Relaxed Schedulers Can Efficiently Parallelize Iterative Algorithms
Dan Alistarh, Trevor Brown, Justin Kopinsky, Giorgi Nadiradze

TL;DR
This paper demonstrates that relaxed priority schedulers can efficiently and deterministically parallelize classic iterative algorithms like MIS and matching, with provable runtime guarantees and minimal overhead.
Contribution
It unifies the study of relaxed schedulers with iterative algorithms, showing they can execute classic algorithms efficiently with bounded additional iterations.
Findings
Relaxed schedulers achieve near-optimal execution of MIS and matching.
Overhead due to relaxation is independent of input size or structure.
Experimental results confirm performance gains outweigh relaxation costs.
Abstract
There has been significant progress in understanding the parallelism inherent to iterative sequential algorithms: for many classic algorithms, the depth of the dependence structure is now well understood, and scheduling techniques have been developed to exploit this shallow dependence structure for efficient parallel implementations.

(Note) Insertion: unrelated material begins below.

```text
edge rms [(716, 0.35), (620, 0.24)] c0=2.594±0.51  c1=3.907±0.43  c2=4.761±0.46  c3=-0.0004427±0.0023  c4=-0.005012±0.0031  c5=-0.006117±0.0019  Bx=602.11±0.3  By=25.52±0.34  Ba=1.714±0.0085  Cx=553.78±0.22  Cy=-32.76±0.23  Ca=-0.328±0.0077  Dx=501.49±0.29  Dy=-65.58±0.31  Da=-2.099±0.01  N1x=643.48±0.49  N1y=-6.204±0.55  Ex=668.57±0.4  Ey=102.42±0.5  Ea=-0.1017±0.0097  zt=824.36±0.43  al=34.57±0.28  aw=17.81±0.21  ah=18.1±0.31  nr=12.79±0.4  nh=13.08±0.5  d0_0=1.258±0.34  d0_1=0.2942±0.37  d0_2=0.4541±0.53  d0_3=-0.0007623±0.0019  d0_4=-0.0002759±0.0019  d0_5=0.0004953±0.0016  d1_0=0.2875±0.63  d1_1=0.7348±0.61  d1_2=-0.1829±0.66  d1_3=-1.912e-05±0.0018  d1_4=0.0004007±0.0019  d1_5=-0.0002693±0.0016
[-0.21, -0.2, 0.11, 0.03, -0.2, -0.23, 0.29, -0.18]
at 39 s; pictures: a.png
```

A related, applied research strand has studied methods by which certain iterative task-based algorithms can be efficiently parallelized via relaxed concurrent priority schedulers. These allow for high concurrency when inserting and removing tasks, at the cost of executing superfluous work due to the relaxed semantics of the scheduler. In this work, we take a step towards unifying these two research directions, by showing that there exists a family of relaxed priority schedulers that can efficiently and deterministically execute classic iterative…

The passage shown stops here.